Nair Monika, Nygren Jens, Nilsen Per, Gama Fabio, Neher Margit, Larsson Ingrid, Svedberg Petra
School of Health and Welfare, Halmstad University, Halmstad, Sweden.
Department of Health, Medicine and Caring Sciences, Linköping University, Linköping, Sweden.
Front Digit Health. 2025 May 16;7:1550459. doi: 10.3389/fdgth.2025.1550459. eCollection 2025.
Absence of structured guidelines to navigate the complexities of implementing AI-based applications in healthcare is recognized by clinicians, healthcare leaders, and policy makers. AI implementation presents challenges beyond the technology development which necessitates standardized approaches to implementation. This study aims to explore the activities typical to implementation of AI-based systems to develop an AI implementation process framework intended to guide healthcare professionals. The Quality Implementation Framework (QIF) was considered as an initial reference framework.

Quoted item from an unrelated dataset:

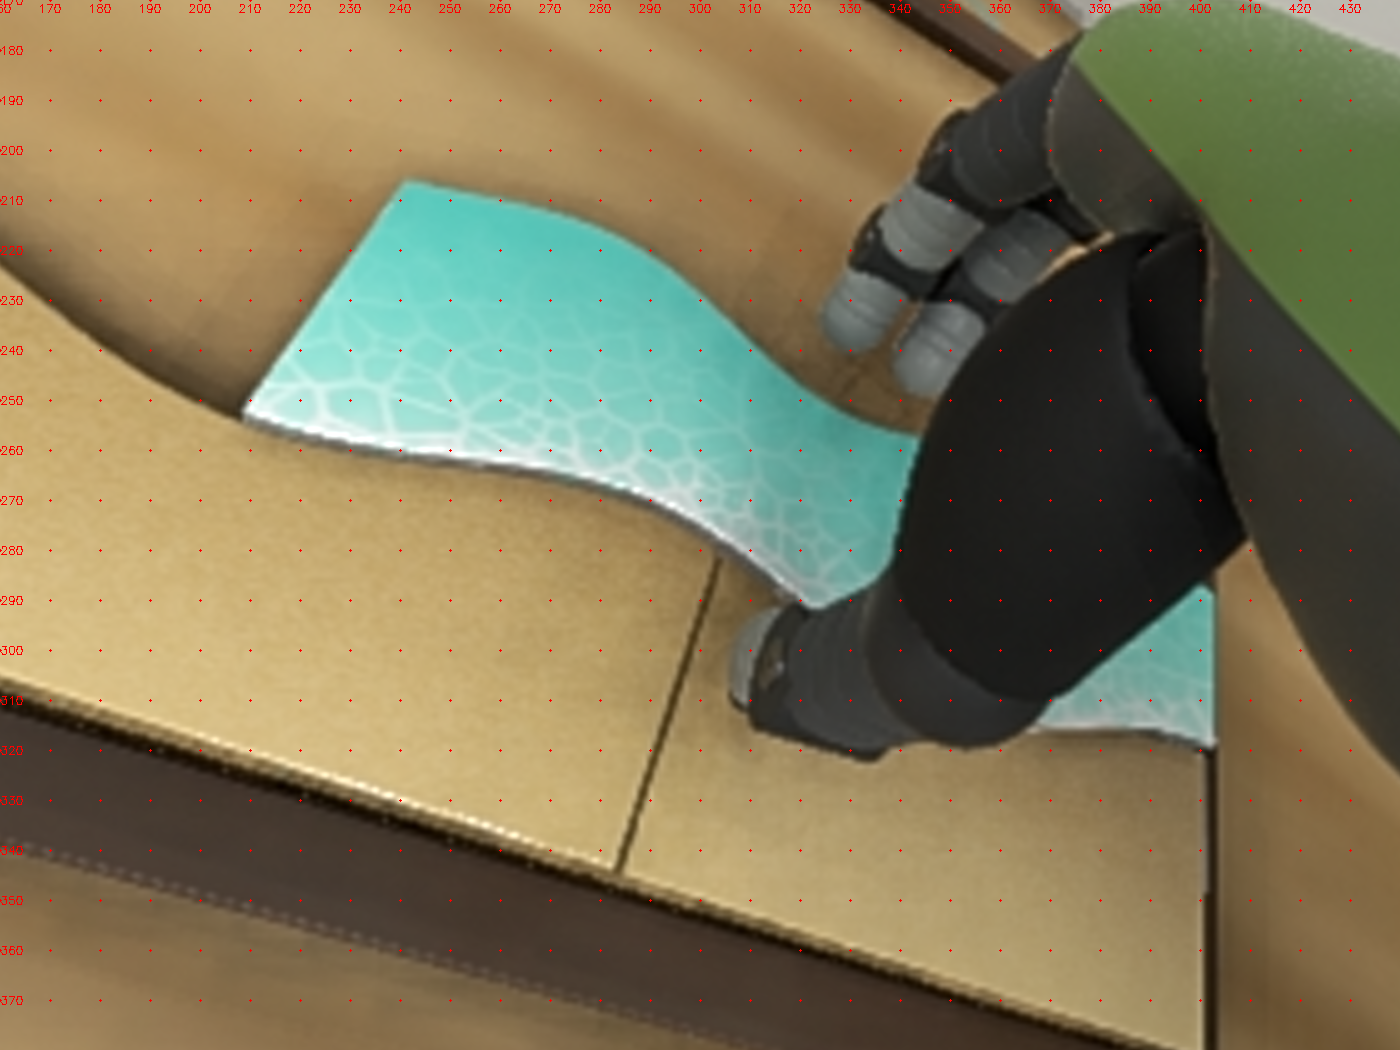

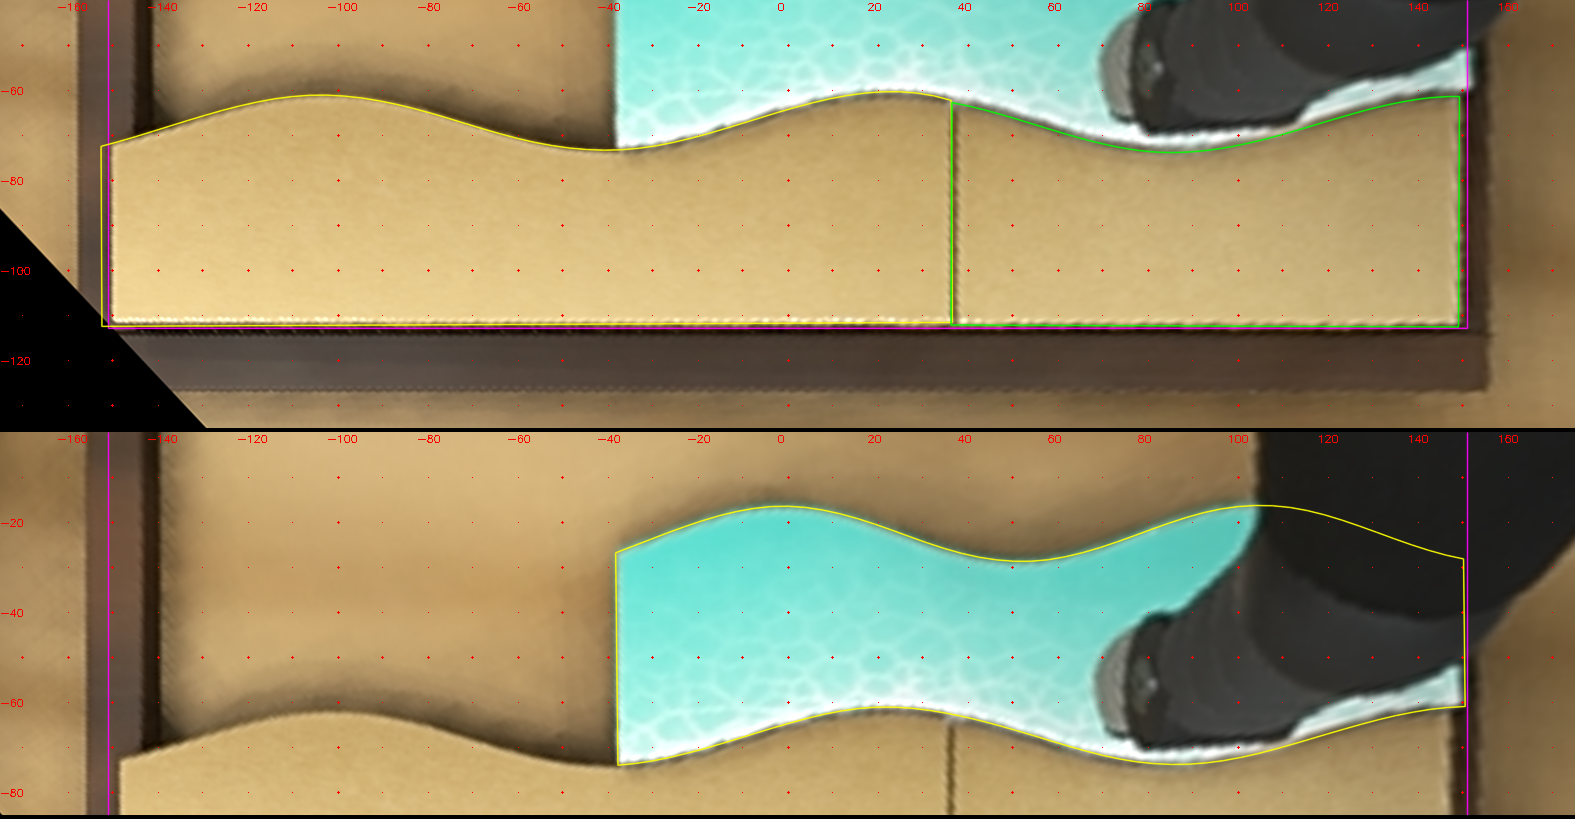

This study employed a qualitative research design and included three components: (1) a review of 30 scientific articles describing differences empirical cases of real-world AI implementation in healthcare, (2) analysis of qualitative interviews with healthcare representatives possessing first-hand experience in planning, running, and sustaining AI implementation projects, (3) analysis of qualitative interviews with members of the research group´s network and purposively sampled for their AI literacy and academic, technical or managerial leadership roles.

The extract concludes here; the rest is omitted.